A week and a half ago, I was climbing into bed and dropped my old flip phone to the ground when reaching for it to set an alarm. Had it been the first, or even tenth time I had dropped this four year old phone, it might have weathered the plummet. However it was the third time I had dropped it that day, and perhaps its five hundredth fifty first drop in its life time, so it split in two.
In residency, I never just sat and talked on the phone, time was too precious. I talked and did the dishes, talked and walked Luna along the creek path, talked and made my bed, and talked and sauteed damn kale and Swiss chard for dinner trying my best to keep cancer away.
Two days later I was in a sour mood. A few hours before I had a follow-up plastic surgery appointment at UCSF. I had another 100mL of saline injected into my breast expander, a part of the reconstruction process. The breast expander is a thick plastic bag with a quarter sized rubber port on the front and a quarter sized magnetic disc opposite the port against my chest wall. My plastic surgeon uses a magnetic pendulum to locate the port beneath my skin so he can stick the needle for saline injections into the port rather than accidentally bust a whole into the plastic bag-like expander.

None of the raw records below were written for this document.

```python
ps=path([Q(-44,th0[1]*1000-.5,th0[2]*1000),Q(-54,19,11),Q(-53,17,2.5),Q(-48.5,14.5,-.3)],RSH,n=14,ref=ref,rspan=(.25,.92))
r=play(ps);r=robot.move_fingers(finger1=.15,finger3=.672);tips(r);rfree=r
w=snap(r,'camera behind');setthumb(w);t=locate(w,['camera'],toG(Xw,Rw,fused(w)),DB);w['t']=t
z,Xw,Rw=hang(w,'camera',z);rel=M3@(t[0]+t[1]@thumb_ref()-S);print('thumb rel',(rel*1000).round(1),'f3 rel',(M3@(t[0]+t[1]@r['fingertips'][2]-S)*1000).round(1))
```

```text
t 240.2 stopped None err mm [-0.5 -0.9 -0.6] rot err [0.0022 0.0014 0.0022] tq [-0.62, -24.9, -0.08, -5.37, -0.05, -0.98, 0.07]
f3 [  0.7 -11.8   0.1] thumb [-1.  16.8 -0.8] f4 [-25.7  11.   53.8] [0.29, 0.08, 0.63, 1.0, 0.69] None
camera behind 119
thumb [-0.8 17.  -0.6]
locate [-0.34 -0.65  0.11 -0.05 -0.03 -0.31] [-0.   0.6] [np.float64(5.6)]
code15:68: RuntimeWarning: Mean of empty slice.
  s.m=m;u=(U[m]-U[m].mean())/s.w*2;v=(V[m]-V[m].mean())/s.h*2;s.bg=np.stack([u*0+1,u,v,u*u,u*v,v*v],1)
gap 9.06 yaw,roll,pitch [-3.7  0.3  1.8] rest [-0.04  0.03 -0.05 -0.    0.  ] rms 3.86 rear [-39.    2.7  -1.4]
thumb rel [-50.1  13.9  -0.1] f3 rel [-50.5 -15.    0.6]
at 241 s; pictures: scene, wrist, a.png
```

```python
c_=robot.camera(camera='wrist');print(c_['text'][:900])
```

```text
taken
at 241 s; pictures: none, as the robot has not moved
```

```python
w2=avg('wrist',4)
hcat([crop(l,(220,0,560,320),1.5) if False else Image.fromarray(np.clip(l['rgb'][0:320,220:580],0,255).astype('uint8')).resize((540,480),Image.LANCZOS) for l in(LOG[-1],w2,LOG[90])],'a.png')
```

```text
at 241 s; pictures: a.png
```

From a scientific perspective, the whole contraption is quite clever. From a patient's perspective, it feels like a water balloon is blowing up my chest wall. It is not painful, but it is a lot of pressure and stretching that becomes more acute once I am standing and using my right arm. The expander is wedged between layers of my pectoralis muscle so when I use that muscle, which we use for most upper body movements, I feel it in my new pseudo water balloon breast. That expansion plus car sickness in the traffic jam on the ride back to Santa Rosa from San Francisco led to my less than pleased mood on my arrival home.
David said, "You know when you go to the dentist as a kid you get a sticker or lollipop as a reward. I think that when you are an adult with cancer and you get 100cc of saline injected into your chest wall you get an iPhone."
One hour later, David and I walked out of AT&T with an iPhone in a durable rubber casing typically purchased by construction workers because it can protect the phone from a three story fall. Perhaps the phone can survive living with me.
I walked to the car thinking, there are some pretty great perks to being an adult. I also thought, there are also some perks to the urgency created by not having a functional phone in our phone-ccentric world and also having your best friends gently coax you toward smartphone ownership for the last 18 months. Lynne and Katie carefully collected dry kindling, my phone breaking in half provided the match, and the 100mL of saline was the lighter fluid that together lit the fire under my bum required for me to step into the 21st century.
Look forward to future posts with action shots and video.